Grimarest pourtant, puisque Grimarest il y a, ne disait pas la vérité en avançant que personne, en 1705, n’avait encore donné la vie de Molière. En 1682 avait paru la première édition complète et posthume de ses œuvres, et en tête de cette publication était placée, sous le titre modeste de préface et sans nom d’auteur, une notice simple, courte, intéressante, que l’on sait maintenant avoir été écrite par un des camarades du comédien défunt et par un des amis du célèbre écrivain, les sieurs de la Grange et Vinot.

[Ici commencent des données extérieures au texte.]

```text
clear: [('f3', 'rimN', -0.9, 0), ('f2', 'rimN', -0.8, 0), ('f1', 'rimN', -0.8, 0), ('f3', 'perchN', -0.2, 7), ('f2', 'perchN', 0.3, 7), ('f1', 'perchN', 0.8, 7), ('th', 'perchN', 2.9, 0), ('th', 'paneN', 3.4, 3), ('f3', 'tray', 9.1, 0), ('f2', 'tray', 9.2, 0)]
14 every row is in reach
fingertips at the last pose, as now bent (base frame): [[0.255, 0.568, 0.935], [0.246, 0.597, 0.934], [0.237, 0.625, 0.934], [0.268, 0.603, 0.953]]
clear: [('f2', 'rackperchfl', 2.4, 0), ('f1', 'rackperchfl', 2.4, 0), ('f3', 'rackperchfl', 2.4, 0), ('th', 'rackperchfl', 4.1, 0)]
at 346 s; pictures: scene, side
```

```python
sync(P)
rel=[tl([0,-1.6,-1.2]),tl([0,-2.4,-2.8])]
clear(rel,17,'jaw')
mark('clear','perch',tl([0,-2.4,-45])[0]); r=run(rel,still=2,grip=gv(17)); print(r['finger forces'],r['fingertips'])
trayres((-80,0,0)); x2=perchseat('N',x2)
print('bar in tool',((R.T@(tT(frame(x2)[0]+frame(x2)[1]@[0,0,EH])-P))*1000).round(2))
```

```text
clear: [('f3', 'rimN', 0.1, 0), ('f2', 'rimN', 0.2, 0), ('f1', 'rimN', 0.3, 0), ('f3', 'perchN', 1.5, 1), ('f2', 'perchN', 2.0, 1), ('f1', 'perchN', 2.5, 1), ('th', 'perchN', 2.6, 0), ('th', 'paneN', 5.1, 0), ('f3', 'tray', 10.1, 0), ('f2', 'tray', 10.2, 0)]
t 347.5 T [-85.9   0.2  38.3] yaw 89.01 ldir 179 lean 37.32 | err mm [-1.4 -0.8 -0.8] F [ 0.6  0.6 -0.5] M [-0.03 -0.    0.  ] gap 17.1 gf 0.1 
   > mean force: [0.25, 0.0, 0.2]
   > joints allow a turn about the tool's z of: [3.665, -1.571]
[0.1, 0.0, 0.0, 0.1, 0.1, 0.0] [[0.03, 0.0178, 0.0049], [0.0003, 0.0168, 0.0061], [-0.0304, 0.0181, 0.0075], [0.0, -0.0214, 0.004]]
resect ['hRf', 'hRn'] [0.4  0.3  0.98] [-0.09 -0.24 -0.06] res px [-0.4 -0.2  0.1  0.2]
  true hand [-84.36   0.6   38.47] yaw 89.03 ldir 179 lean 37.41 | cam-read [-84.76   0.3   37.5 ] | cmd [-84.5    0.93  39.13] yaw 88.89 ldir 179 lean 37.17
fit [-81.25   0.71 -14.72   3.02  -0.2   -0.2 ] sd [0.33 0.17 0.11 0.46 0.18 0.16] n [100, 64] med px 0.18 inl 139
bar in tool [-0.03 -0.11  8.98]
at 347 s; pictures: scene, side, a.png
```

Là, et presque nulle part ailleurs, se trouvent encore aujourd’hui les seuls renseignemens certains que l’on puisse accepter, les seuls peut-être, et cette conjecture est sérieuse, que Molière ait voulu laisser au public sur cette carrière de cinquante et un ans, dont l’éclat ne dura pas plus de quinze années, et que doit suivre une gloire immortelle.

Ce qui en est glorieux n’est pas cette fois de notre sujet ; nous voulons tâcher de démêler ce qui en est obscur.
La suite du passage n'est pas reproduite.